La société Le Charabanc Société nouvelle soutient erronément que ces dispositions légales ne lui seraient pas applicables au seul motif qu'elle n'avait pas la qualité d'établissement de crédit, dès lors qu'elle est commerçante, qu'elle a sollicité un cautionnement afin de garantir la cession de son fonds de commerce, et que, partant, sa créance est née dans l'exercice de sa profession ou se trouve en rapport direct avec l'une de ses activités professionnelles, ce qui lui confère la qualité de créancier professionnel.
Elle prétend en outre tout aussi erronément que ces dispositions légales ne seraient applicables qu'aux cautionnements garantissant des crédits à la consommation ou des crédit immobiliers, dès lors que, si les dispositions voisines de l'article L. 313-7 devenu L. 314-15 du code de la consommation ne concernent en effet que la garantie de ce type d'opérations de crédit, celles de l'article L. 331-1 s'appliquent à tout cautionnement consenti par une personne physique en faveur d'un créancier professionnel.
Il est par ailleurs de jurisprudence établie que, si les dispositions de ce texte ne précisent pas la manière dont la durée de l'engagement de caution doit être exprimée dans la mention manuscrite, il n'en demeure pas moins que, s'agissant d'un élément essentiel permettant à la caution de mesurer la portée exacte de son engagement, cette mention doit être exprimée sans qu'il soit nécessaire de se reporter aux clauses imprimées de l'acte ou tout autre document extrinsèque.
Or, en mentionnant manuscritement qu'il s'engageait pour 'la durée du prêt + 2 ans', M. A ne pouvait, sans se référer aux mentions dactylographiées de l'acte rappelant que la société Charabanc 29 avait bénéficié d'un prêt de 55 000 euros remboursable en 60 mensualités, déterminer que la durée de son engagement était de sept ans.
Il convient donc, après réformation du jugement attaqué, de prononcer l'annulation de cet acte de cautionnement du 11 avril 2014.
En conséquence de quoi, les demandes en paiement de la société Le Charabanc Société nouvelle, fondée sur un contrat nul, ne pourront qu'être rejetées.

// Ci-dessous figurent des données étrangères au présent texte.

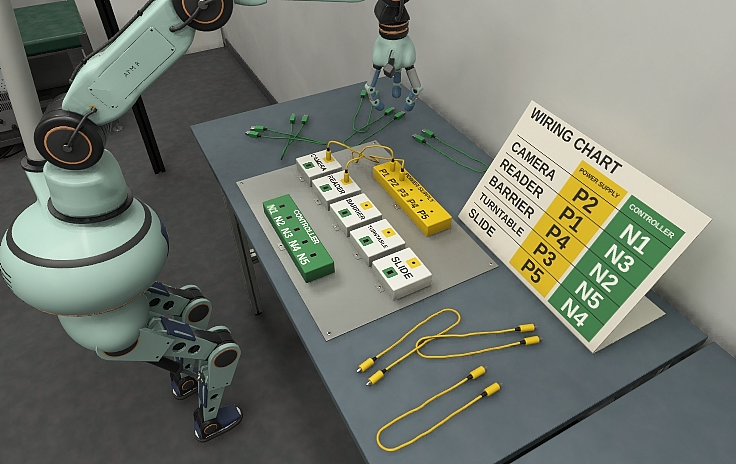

Le présent arrêt infirmatif vaut titre de restitution au profit de M. A des fonds consignés à la Caisse des dépôts et consignation en exécution de l'ordonnance du premier président en date du 7 mai 2019 ainsi que des intérêts produits par la somme consignée s'il en est, sans que la cour ait à statuer expressément sur ce point.

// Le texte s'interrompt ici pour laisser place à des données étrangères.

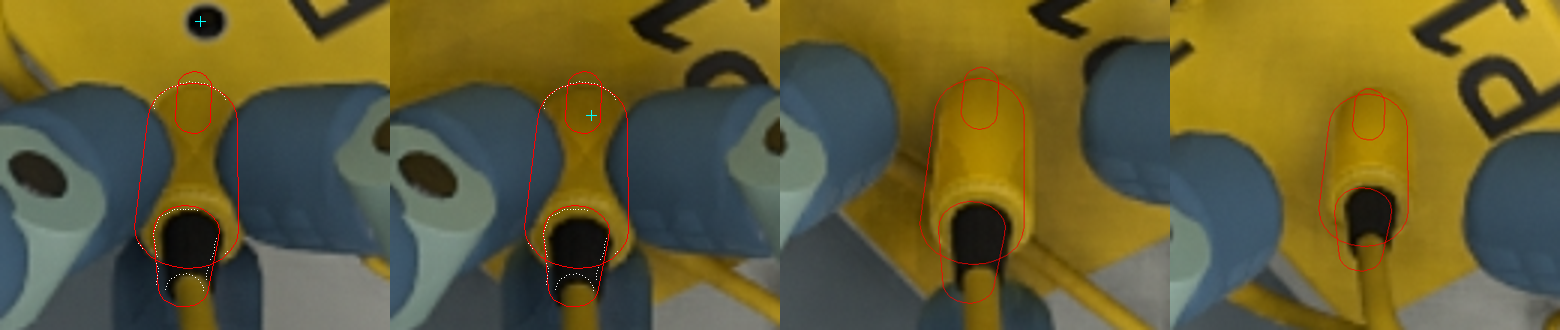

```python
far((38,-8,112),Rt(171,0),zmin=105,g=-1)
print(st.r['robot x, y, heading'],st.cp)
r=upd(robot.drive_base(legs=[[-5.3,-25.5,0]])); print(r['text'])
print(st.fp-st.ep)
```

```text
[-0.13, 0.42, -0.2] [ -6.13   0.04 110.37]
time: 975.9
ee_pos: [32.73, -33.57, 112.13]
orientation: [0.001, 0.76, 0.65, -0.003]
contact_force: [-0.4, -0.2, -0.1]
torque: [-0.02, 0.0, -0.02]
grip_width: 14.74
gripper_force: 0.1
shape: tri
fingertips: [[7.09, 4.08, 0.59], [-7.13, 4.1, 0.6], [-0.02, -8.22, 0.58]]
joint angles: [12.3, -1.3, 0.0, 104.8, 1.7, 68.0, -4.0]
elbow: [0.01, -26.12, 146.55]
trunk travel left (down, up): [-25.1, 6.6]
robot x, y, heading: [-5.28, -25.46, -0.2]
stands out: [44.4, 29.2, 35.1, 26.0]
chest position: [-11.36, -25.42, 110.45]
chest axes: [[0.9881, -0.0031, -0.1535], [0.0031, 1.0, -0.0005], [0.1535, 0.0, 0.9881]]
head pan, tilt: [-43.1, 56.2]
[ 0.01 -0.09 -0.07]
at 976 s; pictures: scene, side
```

La demande de la société Le Charabanc Société nouvelle en paiement de dommages intérêts pour procédure abusive est dénuée de fondement puisque M. A C devant la cour.
Elle sera donc rejetée.
Il serait enfin inéquitable de laisser à la charge de M. A l'intégralité des frais exposés par lui à l'occasion de l'instance d'appel et non compris dans les dépens, en sorte qu'il lui sera alloué une somme de 2 000 euros en application de l'article 700 du code de procédure civile.
PAR CES MOTIFS, LA COUR :
Infirme le jugement rendu le 5 décembre 2018 par le tribunal de grande instance de Brest en toutes ses dispositions ;
Déclare la demande d'annulation de l'acte de cautionnement recevable ;
Prononce la nullité de l'acte de cautionnement de M. A du 11 avril 2014 ;
Déboute la société Le Charabanc Société nouvelle de ses demandes ;
Condamne la société Le Charabanc Société nouvelle à payer à M. A une somme de 2 000 euros en application de l'article 700 du code de procédure civile ;
Condamne la société Le Charabanc Société nouvelle aux dépens de première instance et d'appel ;
Rejette toutes autres demandes contraires ou plus amples.